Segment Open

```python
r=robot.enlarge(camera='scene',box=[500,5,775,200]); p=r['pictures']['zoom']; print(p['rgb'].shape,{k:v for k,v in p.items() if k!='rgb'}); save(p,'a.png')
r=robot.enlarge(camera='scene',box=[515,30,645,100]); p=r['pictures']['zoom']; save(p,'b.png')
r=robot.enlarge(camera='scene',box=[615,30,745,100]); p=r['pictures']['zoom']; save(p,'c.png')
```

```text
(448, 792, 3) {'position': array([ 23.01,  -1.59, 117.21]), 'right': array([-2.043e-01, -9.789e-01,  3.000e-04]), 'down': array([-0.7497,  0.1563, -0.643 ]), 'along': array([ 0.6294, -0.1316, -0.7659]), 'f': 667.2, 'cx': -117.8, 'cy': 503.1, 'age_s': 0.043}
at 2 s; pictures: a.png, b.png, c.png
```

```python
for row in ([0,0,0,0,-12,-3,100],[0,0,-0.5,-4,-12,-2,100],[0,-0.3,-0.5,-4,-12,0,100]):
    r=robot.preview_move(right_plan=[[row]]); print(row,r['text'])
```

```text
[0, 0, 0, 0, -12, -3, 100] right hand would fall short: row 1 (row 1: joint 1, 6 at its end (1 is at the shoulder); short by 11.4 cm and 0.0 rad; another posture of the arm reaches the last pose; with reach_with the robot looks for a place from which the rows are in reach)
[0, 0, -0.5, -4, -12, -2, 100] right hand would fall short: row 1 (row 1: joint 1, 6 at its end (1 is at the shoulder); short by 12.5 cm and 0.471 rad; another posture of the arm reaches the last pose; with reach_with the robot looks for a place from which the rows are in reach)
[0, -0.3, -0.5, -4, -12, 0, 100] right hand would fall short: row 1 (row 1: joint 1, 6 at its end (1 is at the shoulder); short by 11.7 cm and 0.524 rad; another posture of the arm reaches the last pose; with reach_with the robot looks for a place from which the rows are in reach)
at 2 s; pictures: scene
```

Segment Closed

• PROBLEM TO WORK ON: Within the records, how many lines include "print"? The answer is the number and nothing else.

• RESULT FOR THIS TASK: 2